Régulation de l’autoproduction au Togo
L’ordre des ingénieurs désormais bien imprégnés du cadre juridique

Le cadre législatif et réglementaire relatif à l’autoproduction de l’énergie électrique au Togo n’a plus de secret pour les membres de l’ordre national des ingénieurs du Togo (ONIT). En effet, le mercredi 24 juin 2026, dans ses locaux, l’Autorité de Réglementation du Secteur de l’Electricité (ARSE) a eu une séance d’information et d’échanges avec une délégation de l’ONIT. Les discussions ont porté sur plusieurs sujets, notamment les missions de l’ARSE, le cadre juridique de l’autoproduction et les opportunités de collaboration entre les deux entités.

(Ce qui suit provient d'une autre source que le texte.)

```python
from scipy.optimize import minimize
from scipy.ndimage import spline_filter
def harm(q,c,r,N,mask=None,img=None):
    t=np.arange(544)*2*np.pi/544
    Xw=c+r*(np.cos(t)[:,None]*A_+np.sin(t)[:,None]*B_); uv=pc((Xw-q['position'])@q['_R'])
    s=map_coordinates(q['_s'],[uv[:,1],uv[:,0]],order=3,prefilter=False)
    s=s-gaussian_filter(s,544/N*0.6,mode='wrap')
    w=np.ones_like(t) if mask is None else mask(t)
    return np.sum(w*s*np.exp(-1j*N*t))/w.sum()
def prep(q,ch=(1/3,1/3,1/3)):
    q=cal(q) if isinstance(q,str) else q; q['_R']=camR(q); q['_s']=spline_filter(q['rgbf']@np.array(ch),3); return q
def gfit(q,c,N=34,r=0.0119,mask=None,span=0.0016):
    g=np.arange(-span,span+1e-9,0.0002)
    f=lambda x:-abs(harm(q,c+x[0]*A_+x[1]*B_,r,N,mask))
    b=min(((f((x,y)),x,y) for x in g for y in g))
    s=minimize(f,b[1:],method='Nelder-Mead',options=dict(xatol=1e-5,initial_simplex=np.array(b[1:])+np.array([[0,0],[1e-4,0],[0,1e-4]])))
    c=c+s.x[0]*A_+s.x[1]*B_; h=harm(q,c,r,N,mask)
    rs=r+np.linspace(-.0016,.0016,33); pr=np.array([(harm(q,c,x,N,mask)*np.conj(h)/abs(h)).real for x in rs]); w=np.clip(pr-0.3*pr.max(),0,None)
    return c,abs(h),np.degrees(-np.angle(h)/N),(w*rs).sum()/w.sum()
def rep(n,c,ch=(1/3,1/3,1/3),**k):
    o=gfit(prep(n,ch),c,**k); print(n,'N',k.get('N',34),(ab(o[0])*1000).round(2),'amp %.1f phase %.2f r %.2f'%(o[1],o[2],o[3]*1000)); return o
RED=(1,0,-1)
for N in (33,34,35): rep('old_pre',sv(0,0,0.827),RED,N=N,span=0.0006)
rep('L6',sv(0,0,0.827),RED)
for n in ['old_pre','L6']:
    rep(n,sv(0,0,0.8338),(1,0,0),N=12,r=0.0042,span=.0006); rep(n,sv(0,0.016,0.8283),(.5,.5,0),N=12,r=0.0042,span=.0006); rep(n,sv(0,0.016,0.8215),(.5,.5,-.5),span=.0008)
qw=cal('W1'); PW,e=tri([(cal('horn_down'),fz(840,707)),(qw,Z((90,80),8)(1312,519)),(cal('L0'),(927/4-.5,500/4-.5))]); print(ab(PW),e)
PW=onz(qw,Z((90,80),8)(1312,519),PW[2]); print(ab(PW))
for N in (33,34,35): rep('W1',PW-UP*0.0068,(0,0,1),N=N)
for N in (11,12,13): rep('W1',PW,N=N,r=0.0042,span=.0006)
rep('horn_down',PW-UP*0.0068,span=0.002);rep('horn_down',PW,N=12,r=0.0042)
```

Introduisant la séance, le Directeur Général de l’ARSE, Monsieur Théophile NYAKU tout en se félicitant de la mobilisation des membres de l’ONIT a salué leur besoin d’en savoir davantage sur la régulation de l’autoproduction au Togo. Pour Monsieur NYAKU, « face à l’essor des initiatives en matière d’autoproduction de l’énergie électrique, il est apparu nécessaire de renforcer la compréhension des acteurs sur les exigences légales et réglementaires encadrant l’installation et l’exploitation des infrastructures d’autoproduction ». Commentant l’invitation adressée à l’ONIT, le DG de l’ARSE a indiqué que « l’ordre national des ingénieurs du Togo, regroupant toute la famille des ingénieurs togolais, particulièrement celles et ceux opérant dans le domaine de l’électricité, constitue un partenaire stratégique pour la diffusion de l’information et la promotion de la conformité réglementaire dans le secteur de l’électricité ». Aux termes des échanges, Monsieur Samuel KOMI, secrétaire exécutif de l’ONIT s’est réjoui de la qualité des échanges et a souligné la disponibilité des membres de l’ONIT à relayer le message de l’ARSE à leurs clients en vue de promouvoir la conformité réglementaire.
Le cadre juridique togolais autorise l’installation et l’exploitation d’infrastructures de production de l’énergie électrique pour les propres besoins du promoteur. Toutefois, l’exercice de cette activité est réglementé.
Pour des installations thermiques dont la puissance est inférieure ou égale à 500 kVA, le promoteur est tenu de faire une déclaration auprès de l’organe de régulation à l’effet d’obtenir un récépissé de déclaration. Pour celles dont la puissance est supérieure à 500 kVA, il est requis l’obtention d’une autorisation d’installation avant tout début de commencement du projet et une autorisation d’exploitation avant la mise en service des installations. Par ailleurs, les unités à base d’énergies renouvelables dont la puissance électrique nominale des installations du site est inférieure ou égale à 32 kW relèvent du régime de la liberté et ne nécessitent aucune formalité particulière auprès de l’ARSE. Par contre, les installations dont la puissance nominale est supérieure à 32 kW et inférieure à 100 kW sont soumises au régime de la déclaration, tandis que celles dont la puissance nominale est supérieure ou égale à 100 kW sont soumises au régime de l’autorisation.
En plus de ce que l’obtention des récépissés et/ou autorisations assure aux promoteurs la conformité réglementaire, elle leur garanti un suivi et un contrôle technique périodique par l’organe de régulation. Elle donne également la possibilité aux promoteurs munis d’une autorisation d’exploitation de pouvoir injecter le surplus de production de ses installations dans le réseau national de distribution, conformément aux dispositions réglementaires en vigueur.